A realidade é que o gritante atentado dentro da modelar academia de
ensino superior na capital paulista - onde estive nestes primeiros dias
de 2012 e de onde retornei para a Bahia na terça-feira, um dia depois da
divulgação do vídeo e de suas primeiras e frágeis repercussões fora da
WEB - tem passado até aqui praticamente ao largo do interesse das pautas
de nossos jornais, rádios e televisões.
Mesmo em Salvador, de onde agora escrevo estas linhas de protesto,
proclamada aos quatros ventos como "A Roma Negra do Brasil", a
repercussão tem sido ínfima. Uma lástima e um retrocesso, tanto no
terreno profissional da comunicação, como no campo das liberdades
democráticas e dos direitos humanos, o que é mais estranho, grave e
preocupante ainda.
O vídeo divulgado no YouTube rola na rede para quem não viu ou tenha curiosidade e interesse de ver.

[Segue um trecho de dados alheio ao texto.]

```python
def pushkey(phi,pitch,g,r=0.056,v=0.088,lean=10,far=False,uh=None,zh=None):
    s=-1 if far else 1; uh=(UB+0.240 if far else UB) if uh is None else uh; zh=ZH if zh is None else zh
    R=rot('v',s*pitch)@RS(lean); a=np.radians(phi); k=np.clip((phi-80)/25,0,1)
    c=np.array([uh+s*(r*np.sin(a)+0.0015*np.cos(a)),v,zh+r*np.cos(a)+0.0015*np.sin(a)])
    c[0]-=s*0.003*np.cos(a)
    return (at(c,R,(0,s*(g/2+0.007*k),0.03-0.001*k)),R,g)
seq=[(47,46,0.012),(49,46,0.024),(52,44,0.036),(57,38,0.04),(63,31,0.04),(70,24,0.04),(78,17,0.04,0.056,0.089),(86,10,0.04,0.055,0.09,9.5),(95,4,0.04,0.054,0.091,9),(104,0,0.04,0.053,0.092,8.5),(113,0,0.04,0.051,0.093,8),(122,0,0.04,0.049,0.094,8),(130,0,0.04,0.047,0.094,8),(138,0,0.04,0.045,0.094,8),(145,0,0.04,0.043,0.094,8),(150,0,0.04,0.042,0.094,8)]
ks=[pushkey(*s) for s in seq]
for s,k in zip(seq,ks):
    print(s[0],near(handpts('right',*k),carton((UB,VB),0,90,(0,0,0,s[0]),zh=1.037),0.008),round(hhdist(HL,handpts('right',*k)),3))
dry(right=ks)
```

Ainda assim, façamos uma breve memória do fato (como recomendava o
saudoso mestre do jornalismo impresso Juarez Bahia, ex-editor nacional
do Jornal do Brasil, oito vezes premiado com o Esso) para que o
essencial não se perca e tudo, afinal, não se reduza a retórica inócua
diante de um caso grave e que ainda cobra providências severas por parte
da PM, dos governantes e, evidentemente, da justiça , diante do
atentado condenável a preceito constitucional basilar.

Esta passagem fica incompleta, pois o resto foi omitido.